Uber share rebounds in March with up to 37% of rides discounted
• Lyft took 36% of rideshare revenue between the two companies during the week of February 11
• Uber has since returned to 66% market share
• During the week of March 11, 37% of Uber rides in the US received a discount
• During the week of March 4, 36% of Uber rides were discounted, compared to 12% in the same week in 2018
• 94% more rides were taken with Uber than with Lyft last week
As March comes to a close, another red-hot IPO hits the market. Lyft, often known for following in Uber’s footsteps into new markets and ventures, is this time the one leading the charge. However, Uber’s IPO is expected to be close behind, and in expectation of such, the two companies have entered into a discount war. In November 2018, after months of both rideshare companies hovering around 10% of rides discounted, both Uber and Lyft began offering discounts to riders heading to the polls.
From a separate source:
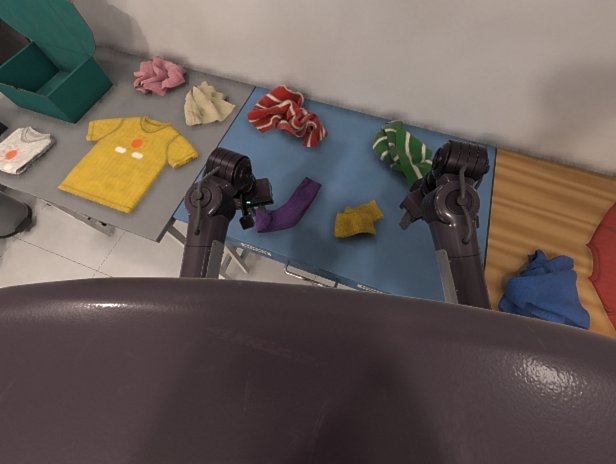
The discounts didn’t stop after election day, however, but instead have continued to rise and fall, with Uber’s discount rate spiking to 37% of rides in March.
In our previous story on rideshares, we found that Lyft was gaining on Uber. However, with each company’s final efforts in trying to woo investors, what impact, if any, have these maneuvers had on each company’s market share? Edison Trends analyzed more than 8M rideshare transactions from this last year to find out.